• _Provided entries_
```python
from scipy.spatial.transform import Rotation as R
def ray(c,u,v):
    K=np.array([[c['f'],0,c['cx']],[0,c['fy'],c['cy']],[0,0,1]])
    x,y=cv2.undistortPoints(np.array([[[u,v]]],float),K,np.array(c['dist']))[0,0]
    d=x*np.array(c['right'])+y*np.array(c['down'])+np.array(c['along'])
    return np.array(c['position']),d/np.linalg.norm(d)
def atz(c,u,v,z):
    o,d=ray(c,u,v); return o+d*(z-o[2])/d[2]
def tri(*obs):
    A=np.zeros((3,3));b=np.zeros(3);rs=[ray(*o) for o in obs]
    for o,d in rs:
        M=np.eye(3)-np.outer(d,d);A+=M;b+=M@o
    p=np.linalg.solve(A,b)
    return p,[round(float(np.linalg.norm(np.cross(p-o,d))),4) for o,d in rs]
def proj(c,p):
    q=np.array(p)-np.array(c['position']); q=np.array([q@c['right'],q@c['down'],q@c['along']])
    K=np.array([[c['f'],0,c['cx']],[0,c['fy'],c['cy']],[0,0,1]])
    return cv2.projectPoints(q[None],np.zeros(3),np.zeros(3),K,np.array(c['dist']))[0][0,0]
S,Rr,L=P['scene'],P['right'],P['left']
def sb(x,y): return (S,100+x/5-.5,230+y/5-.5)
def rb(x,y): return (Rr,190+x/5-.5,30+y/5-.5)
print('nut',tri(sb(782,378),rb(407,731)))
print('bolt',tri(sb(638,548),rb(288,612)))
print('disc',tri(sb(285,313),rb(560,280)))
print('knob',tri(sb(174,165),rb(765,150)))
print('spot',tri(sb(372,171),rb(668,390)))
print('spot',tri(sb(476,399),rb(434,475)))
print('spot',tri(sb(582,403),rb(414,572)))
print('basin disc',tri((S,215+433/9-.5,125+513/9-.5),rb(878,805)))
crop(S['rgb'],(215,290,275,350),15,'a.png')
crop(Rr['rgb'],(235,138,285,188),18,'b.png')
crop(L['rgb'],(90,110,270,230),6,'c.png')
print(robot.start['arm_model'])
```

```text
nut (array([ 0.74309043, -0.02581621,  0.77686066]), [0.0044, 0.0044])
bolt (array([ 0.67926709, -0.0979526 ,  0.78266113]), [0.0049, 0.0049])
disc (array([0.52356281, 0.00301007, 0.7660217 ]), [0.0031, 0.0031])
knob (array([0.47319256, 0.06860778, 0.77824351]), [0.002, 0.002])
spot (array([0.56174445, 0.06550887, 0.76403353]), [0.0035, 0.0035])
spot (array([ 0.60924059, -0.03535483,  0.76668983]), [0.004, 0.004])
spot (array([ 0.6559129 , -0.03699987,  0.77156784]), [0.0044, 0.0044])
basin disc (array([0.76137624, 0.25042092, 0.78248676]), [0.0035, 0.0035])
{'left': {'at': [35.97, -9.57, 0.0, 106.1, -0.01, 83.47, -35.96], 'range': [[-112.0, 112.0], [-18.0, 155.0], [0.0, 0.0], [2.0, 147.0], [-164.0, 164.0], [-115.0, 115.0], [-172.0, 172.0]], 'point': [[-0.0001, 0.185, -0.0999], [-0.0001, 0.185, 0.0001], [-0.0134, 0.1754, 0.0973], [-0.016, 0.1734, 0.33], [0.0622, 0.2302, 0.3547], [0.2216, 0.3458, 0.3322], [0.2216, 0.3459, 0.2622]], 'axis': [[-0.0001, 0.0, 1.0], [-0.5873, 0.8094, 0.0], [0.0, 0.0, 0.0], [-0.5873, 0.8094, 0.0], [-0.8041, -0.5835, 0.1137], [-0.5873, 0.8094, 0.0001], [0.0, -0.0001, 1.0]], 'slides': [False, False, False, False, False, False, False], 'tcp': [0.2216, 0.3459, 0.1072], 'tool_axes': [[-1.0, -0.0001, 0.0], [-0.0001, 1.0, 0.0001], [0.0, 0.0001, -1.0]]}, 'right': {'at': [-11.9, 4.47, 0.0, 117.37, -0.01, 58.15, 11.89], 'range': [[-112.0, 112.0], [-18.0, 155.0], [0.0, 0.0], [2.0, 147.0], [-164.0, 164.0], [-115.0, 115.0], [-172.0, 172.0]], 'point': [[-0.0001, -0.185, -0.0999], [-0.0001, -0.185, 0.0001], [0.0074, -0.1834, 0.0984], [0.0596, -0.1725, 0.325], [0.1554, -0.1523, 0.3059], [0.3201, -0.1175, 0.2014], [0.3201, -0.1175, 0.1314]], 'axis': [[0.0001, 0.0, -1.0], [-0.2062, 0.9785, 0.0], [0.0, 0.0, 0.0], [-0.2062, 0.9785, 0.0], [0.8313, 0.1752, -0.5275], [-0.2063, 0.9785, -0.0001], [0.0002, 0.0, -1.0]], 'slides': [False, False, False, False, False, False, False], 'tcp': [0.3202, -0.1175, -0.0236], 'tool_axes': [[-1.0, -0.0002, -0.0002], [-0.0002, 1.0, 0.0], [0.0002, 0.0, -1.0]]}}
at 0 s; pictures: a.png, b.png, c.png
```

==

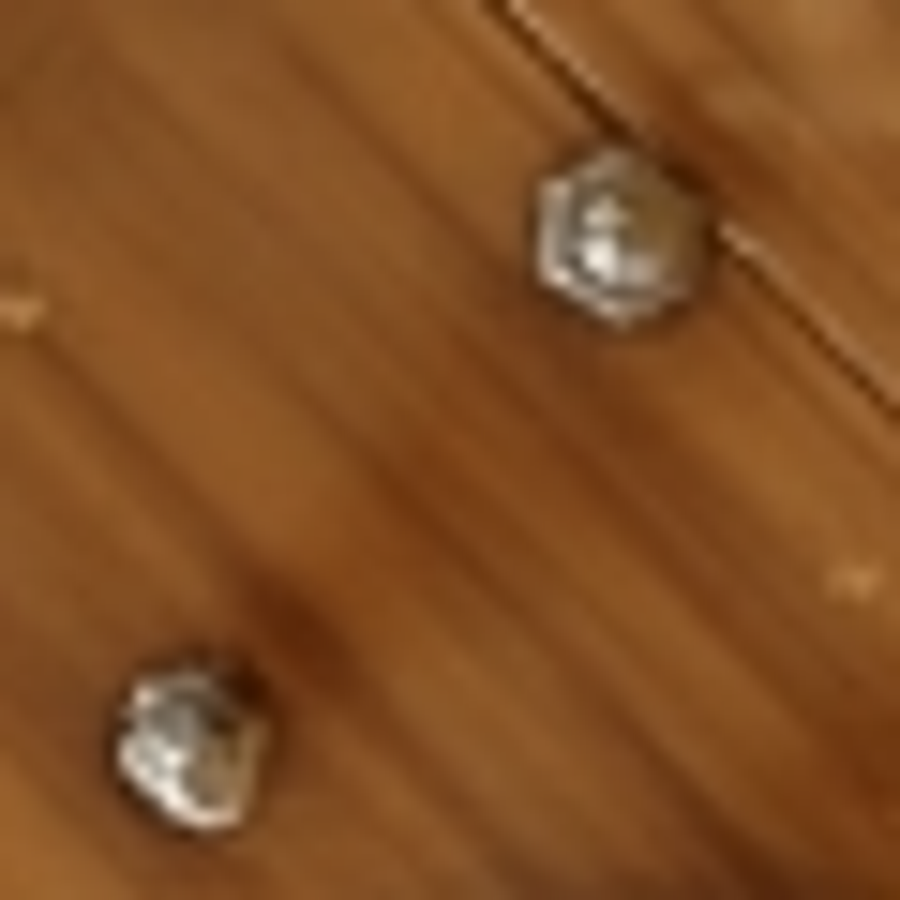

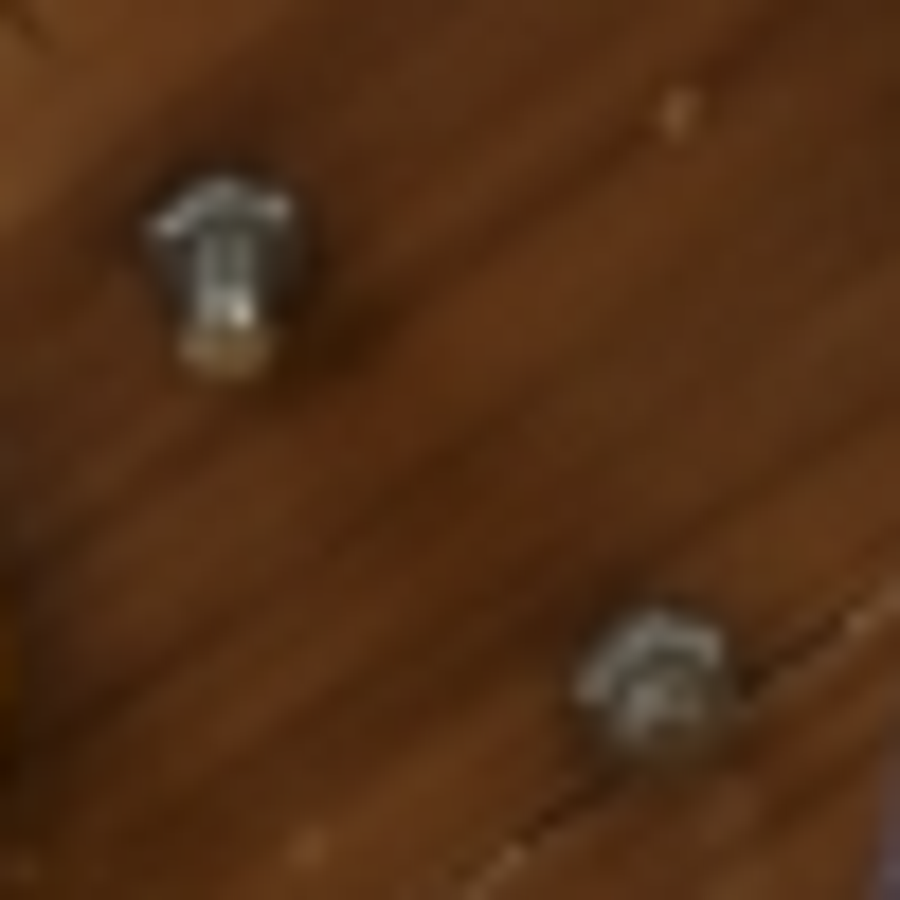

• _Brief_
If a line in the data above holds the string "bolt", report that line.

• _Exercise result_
print('bolt',tri(sb(638,548),rb(288,612)))
bolt (array([ 0.67926709, -0.0979526 ,  0.78266113]), [0.0049, 0.0049])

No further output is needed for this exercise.